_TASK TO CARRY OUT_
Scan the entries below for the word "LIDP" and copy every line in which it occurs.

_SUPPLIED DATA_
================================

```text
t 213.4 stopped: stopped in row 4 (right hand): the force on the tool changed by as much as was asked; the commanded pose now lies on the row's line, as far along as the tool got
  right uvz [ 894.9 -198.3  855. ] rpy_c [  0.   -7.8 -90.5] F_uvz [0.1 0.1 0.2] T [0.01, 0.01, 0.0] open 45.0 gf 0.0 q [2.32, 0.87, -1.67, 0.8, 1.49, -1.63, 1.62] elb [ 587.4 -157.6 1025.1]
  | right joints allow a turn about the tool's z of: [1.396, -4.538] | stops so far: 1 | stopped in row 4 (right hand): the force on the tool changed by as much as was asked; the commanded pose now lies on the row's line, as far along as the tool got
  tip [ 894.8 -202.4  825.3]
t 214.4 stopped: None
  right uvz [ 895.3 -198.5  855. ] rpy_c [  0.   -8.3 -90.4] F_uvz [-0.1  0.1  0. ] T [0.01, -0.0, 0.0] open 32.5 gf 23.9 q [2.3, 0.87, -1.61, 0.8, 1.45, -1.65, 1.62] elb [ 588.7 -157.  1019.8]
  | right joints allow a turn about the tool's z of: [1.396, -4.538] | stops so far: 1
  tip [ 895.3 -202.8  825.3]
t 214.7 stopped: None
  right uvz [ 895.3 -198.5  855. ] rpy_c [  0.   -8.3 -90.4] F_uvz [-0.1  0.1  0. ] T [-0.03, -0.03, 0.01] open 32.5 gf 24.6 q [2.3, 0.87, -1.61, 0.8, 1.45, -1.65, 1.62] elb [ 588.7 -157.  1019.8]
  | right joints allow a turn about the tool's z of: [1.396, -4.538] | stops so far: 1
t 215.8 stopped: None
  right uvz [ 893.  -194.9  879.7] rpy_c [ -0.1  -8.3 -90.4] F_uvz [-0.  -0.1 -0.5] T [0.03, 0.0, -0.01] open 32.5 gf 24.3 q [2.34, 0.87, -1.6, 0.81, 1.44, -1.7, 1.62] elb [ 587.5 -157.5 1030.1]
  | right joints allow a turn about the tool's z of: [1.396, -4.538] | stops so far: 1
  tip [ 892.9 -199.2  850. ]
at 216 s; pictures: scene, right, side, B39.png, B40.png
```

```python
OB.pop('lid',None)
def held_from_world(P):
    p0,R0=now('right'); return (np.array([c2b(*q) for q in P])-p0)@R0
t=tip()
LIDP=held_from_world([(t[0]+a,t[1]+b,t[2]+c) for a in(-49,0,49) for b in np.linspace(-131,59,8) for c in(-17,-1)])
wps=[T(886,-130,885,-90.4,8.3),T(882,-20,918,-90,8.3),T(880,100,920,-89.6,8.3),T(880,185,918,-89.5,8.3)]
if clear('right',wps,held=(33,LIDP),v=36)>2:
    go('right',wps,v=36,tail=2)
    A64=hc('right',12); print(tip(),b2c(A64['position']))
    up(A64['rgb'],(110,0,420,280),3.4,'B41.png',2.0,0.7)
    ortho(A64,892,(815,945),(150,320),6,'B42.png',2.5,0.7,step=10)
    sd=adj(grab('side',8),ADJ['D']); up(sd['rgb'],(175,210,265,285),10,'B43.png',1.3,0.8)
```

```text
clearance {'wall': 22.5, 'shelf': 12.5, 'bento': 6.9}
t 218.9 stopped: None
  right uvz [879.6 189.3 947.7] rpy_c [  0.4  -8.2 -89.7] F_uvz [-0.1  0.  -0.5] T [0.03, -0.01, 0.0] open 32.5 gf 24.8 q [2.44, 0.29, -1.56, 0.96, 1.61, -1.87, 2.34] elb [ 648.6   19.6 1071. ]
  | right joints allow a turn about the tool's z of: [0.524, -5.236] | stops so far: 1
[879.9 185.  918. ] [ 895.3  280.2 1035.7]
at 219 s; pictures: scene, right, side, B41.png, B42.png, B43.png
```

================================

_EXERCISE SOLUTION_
LIDP=held_from_world([(t[0]+a,t[1]+b,t[2]+c) for a in(-49,0,49) for b in np.linspace(-131,59,8) for c in(-17,-1)])
if clear('right',wps,held=(33,LIDP),v=36)>2:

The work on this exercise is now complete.